The signer check on vrf_program is what enforces that only the Magicblock VRF program can invoke this callback. If anyone else tries to call receive_randomness directly, the constraint fails and the transaction reverts before reaching your code. You do not write that check manually. Anchor enforces it at handler entry based on the Accounts struct.

Working with the random number

The number you receive is 32 bytes of uniformly random data. To use it for a specific range, slice and modulo:

rust
// Pick a winner from N participants
let winner_idx = u64::from_le_bytes(randomness[..8].try_into().unwrap())
    % participants_len;

// Roll a 20-sided die
let dice_roll = (u64::from_le_bytes(randomness[..8].try_into().unwrap()) % 20) + 1;

// A percentage from 0 to 99
let percent = u64::from_le_bytes(randomness[..8].try_into().unwrap()) % 100;

Modulo introduces very slight bias when the modulus does not divide cleanly into 2^64, but for any modulus you'd use in a program the bias is undetectable. For a 20-sided die, the bias is on the order of one part in 2^59.

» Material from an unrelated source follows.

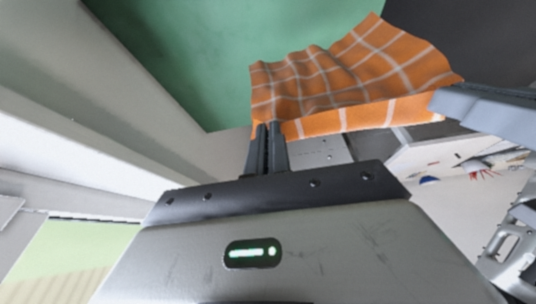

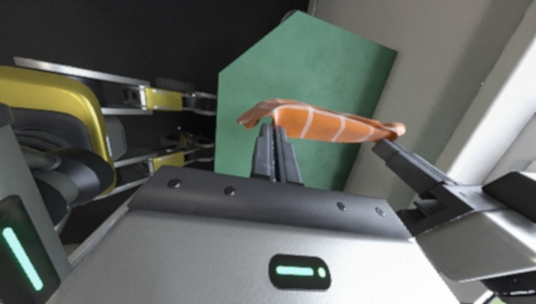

Different ranges can use different byte slices. If you need multiple random numbers from a single VRF call, use bytes [0..8] for the first, [8..16] for the second, and so on. The full 32 bytes give you four independent u64 values from a single request.

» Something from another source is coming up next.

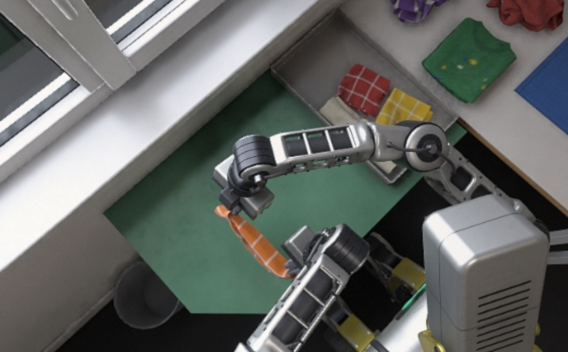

The number is fully revealed on chain the moment the oracle delivers it. If your program logic depends on keeping the number hidden until later, that is not something VRF gives you. The fulfillment transaction publishes everything, and anyone watching the chain sees the result as soon as it lands. Use cases that need committed-but-hidden randomness need a different protocol.

What can go wrong

Three considerations production programs get wrong.

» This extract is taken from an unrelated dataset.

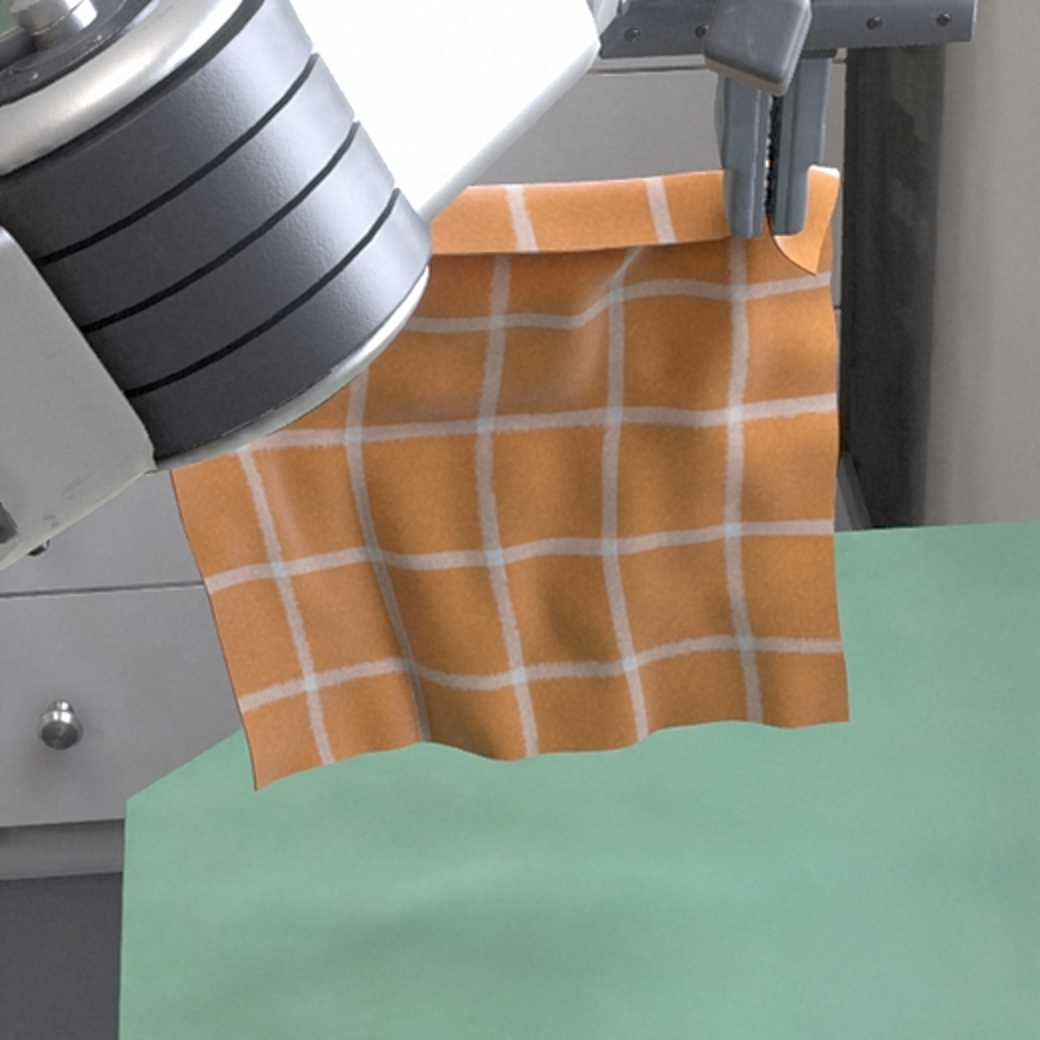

The callback can fail. If your receive_randomness handler runs out of compute units, or panics on a checked-arithmetic overflow, or hits any other Anchor constraint failure, the callback transaction reverts. The Magicblock VRF program records the failure, but your program does not receive the randomness. Keep callbacks minimal. Store the result and any cheap derived values. Save complex logic for a separate user-triggered instruction that reads from storage. A callback that reverts is a request that you paid for and got nothing from.

Reorgs and re-fulfillment. A request submitted near the tip of the chain can in rare cases see its fulfillment transaction land in a forked branch. The same VRF response would still be valid, since the seed and proof are deterministic, but your program might process the same request twice if it doesn't track which requests have already been fulfilled. The Magicblock VRF program guards against this at its layer by closing the request account on fulfillment. Your program can add a second layer of protection by storing the request ID on the lottery state and rejecting fulfillments that target an already-resolved request.

You cannot use the random number in the request transaction. A common beginner mistake is to write something like "request a number and then check if the user won." There is no number yet. The check has to happen in the callback. The user either sends a follow-up transaction to claim their prize or the callback automatically settles the outcome.